2019年12月18日、年の瀬も迫った頃にスウェーデンのボルボグループと日本のいすゞ自動車が提携関係を結ぶことを発表。そして、いすゞ自動車はボルボの完全子会社だったUDトラックスを2020年末までの買収することも発表。
いすゞ自動車は2006年にGMと資本提携を解消し、その後、トヨタグループから出仕を受けていましたが2018年にその関係も解消されていました。実は、その直後からいすゞはボルボと交渉に動いていた様子。
果たして、ボルボといすゞ自動車の狙いとは一体何なのか?
自動運転技術の開発とコスト低減
じゃあ、ボルボがいすゞと手を組むメリットは何なのか?はたまたUDトラックスをいすゞに売り払ったメリットは何だったのか?
結論から書くと、「先進的な自動運転技術」が大きな理由になります。やはりボルボといえば予防安全技術。日本国内ではトラックやバスに自動ブレーキ機能の搭載が既に義務化されてますが、いすゞ自動車は更に「自動運転技術」も欲しい。
日本国内は人手不足と言われて久しいですが、トラック業界はとりわけ人手不足の業界と言われてる。町中での自動運転は相当ハードルが高いですが、例えば高速道路上だけ自動運転可能なトラックを発売すれば売れる。もはやいすゞ自動車が運送業をやってもいいのかも知れない。
もちろん国内の自動車メーカーと提携してもいいやん。トヨタ自動車とも自動運転技術の開発で提携すればよかったやんって話。ただし、車重1トン2トンの乗用車と車重が10トンを超えるトラックとでは「求められる技術」が違う。
あくまでトヨタセーフティセンス、ホンダセンシング、アイサイトのどれもが「乗用車用の自動ブレーキ機能」に過ぎない。
一方、ボルボグループは設立当初はトラックを製造するなど、実は現在のメインはトラック。XC40やXC60といった人気SUVを発売してる「ボルボ・カーズ」は別部門。正確には中国メーカーに買収されてますが、自動運転技術の開発では協力関係にある。

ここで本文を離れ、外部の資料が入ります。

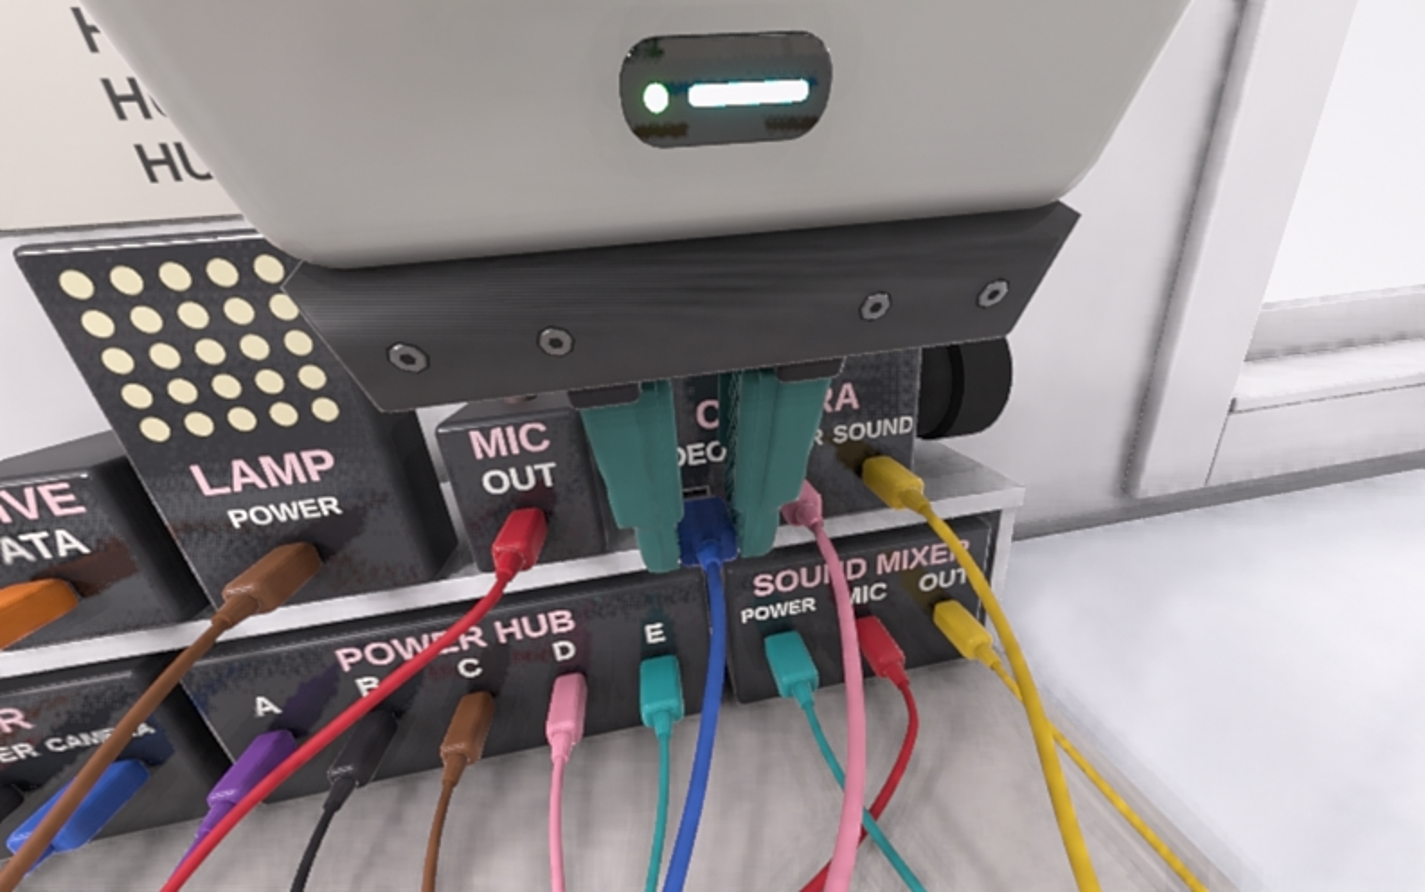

そのためボルボグループからすると、いすゞ自動車のトラックに「商品提供」することで開発コストや商品コストを抑えることが可能。いすゞ自動車は大きな開発資金を投じずに、高品質な自動運転技術や先進的な安全装備を手に入れられるということ。
ボルボがUDトラックスを売却した理由とは?
一方、UDトラックスを売却する必要がなかったようにも思えます。むしろボルボは結果的にUDトラックがいすゞ自動車に奪われたようにしか見えません。
ただ「トラック」と一言で言っても多種多様。法規格は各国で異なる。道路事情も異なるため、売れ筋のトラックも国によって異なる。実際、ボルボはアメリカやヨーロッパ向けの大型トラックが強みなのに対して、いすゞ自動車は日本やアジアなど中小型トラックが強い。
だからボルボからするとUDトラックスを持ってても、商品や部品を統一化するメリットが薄かったんだと判断されます。まさに「餅屋は餅屋」という、それぞれの専門分野を追求する提携。乗用車に特化したトヨタといすゞの相乗効果が得られなかったのも納得か。
だから乗用車メーカーだけではなく、今後もトラックやバスといった商用車の分野でも自動車業界は離合集散が進みそうです。